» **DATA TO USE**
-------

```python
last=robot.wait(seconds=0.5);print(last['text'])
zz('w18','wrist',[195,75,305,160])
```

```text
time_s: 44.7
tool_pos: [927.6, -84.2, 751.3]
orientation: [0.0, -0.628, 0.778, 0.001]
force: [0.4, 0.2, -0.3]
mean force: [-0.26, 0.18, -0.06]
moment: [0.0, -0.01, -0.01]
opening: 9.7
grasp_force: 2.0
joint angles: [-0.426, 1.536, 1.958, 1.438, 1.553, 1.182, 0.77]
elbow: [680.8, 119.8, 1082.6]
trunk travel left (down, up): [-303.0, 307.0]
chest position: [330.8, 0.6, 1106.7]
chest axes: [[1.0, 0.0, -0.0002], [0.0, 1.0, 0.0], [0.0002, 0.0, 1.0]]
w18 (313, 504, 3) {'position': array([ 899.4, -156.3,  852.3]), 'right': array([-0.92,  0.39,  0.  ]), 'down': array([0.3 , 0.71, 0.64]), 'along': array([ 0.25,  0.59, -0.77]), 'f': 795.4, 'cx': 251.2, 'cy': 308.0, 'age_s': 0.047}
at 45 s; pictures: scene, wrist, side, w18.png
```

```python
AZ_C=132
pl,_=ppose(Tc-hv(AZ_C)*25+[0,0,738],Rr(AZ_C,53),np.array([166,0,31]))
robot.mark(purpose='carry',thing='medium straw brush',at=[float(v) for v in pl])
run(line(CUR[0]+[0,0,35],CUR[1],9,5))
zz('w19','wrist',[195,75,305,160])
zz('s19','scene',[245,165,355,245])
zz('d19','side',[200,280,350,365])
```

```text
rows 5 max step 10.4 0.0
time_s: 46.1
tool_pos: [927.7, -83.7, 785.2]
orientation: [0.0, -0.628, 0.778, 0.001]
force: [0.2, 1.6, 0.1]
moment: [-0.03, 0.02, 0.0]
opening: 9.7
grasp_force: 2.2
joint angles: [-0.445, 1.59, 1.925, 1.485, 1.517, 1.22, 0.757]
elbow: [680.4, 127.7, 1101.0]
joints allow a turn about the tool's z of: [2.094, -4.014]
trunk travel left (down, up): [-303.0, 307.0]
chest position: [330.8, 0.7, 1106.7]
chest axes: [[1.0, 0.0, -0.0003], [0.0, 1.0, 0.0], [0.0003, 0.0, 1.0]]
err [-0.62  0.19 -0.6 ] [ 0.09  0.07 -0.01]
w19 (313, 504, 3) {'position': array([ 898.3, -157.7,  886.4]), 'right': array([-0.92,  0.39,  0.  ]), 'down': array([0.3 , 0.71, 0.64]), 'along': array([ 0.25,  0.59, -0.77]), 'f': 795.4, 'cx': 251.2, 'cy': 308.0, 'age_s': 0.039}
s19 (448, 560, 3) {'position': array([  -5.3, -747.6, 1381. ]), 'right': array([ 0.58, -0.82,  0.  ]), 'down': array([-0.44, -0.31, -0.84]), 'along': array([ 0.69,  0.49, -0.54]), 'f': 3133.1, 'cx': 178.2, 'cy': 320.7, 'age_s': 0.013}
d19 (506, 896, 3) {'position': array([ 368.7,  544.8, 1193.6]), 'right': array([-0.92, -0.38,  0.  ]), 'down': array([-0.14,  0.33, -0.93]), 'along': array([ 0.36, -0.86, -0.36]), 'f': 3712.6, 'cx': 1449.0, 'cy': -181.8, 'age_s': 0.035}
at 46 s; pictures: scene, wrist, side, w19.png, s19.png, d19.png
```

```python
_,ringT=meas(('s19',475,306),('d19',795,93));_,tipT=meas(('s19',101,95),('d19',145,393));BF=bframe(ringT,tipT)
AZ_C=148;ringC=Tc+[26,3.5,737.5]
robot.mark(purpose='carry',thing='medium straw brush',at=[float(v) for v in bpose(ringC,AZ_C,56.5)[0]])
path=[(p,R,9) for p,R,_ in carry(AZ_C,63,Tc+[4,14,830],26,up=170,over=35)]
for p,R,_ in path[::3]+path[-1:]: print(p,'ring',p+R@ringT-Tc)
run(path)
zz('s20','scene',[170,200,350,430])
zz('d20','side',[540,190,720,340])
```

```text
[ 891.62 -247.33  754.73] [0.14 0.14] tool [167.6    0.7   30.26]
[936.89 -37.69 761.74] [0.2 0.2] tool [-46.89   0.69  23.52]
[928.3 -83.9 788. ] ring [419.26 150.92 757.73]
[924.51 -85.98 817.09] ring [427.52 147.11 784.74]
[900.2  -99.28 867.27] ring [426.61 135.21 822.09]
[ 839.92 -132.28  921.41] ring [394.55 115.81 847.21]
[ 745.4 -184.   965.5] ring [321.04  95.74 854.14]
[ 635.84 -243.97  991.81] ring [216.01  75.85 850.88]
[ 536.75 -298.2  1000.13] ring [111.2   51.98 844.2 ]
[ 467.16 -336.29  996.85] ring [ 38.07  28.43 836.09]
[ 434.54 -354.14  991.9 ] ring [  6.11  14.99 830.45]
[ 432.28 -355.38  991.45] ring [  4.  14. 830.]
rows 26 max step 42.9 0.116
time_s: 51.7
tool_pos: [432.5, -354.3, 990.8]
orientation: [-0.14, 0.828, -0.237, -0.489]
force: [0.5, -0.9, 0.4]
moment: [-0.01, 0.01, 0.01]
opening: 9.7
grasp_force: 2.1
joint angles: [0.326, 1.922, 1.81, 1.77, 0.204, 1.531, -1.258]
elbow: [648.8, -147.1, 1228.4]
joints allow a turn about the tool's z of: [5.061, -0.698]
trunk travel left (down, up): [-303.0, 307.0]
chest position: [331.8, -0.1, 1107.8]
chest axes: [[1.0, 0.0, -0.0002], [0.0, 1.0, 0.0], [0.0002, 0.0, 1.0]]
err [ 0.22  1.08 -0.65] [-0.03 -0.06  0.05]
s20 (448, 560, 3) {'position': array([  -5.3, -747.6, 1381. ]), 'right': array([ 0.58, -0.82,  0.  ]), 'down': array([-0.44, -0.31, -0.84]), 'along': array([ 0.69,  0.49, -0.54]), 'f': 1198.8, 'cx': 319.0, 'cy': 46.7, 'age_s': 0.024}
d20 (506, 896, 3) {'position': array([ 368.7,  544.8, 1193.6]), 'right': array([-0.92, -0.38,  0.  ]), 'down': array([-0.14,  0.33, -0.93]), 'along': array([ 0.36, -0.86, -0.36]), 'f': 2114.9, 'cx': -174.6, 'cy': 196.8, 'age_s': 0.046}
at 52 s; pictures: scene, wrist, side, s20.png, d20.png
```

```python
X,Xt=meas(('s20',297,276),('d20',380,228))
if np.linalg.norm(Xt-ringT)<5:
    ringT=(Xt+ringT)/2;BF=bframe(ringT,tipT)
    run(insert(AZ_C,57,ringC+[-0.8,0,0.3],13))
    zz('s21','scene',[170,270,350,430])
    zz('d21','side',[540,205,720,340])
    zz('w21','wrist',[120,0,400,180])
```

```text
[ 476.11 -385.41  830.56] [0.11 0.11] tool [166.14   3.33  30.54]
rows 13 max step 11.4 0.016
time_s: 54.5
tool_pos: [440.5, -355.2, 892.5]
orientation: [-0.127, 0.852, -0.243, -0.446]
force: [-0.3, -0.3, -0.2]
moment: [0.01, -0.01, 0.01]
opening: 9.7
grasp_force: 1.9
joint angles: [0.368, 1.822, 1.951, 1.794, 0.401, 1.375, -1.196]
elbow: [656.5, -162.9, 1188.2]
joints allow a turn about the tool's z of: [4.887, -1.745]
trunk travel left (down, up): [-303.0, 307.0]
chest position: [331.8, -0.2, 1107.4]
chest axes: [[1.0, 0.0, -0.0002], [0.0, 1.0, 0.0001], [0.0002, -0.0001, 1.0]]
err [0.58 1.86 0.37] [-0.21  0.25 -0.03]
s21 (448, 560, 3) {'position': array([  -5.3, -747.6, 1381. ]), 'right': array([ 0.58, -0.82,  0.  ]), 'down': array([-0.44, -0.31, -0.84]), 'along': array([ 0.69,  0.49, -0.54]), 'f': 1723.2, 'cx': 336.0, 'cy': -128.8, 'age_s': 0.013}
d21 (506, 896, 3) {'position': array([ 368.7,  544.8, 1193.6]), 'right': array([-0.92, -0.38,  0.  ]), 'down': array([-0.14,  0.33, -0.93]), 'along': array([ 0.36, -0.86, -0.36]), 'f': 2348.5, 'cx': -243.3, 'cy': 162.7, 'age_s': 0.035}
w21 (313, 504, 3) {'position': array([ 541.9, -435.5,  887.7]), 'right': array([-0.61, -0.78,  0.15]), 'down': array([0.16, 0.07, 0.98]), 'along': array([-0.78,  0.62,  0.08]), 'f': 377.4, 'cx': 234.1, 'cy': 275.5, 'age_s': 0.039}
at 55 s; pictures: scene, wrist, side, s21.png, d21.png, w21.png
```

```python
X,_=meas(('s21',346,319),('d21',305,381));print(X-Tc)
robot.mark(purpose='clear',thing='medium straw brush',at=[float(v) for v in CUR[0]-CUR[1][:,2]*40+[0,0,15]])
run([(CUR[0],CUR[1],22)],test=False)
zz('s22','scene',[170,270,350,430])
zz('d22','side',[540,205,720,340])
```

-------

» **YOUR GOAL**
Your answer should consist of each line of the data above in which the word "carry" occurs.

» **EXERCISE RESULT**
robot.mark(purpose='carry',thing='medium straw brush',at=[float(v) for v in pl])
robot.mark(purpose='carry',thing='medium straw brush',at=[float(v) for v in bpose(ringC,AZ_C,56.5)[0]])
path=[(p,R,9) for p,R,_ in carry(AZ_C,63,Tc+[4,14,830],26,up=170,over=35)]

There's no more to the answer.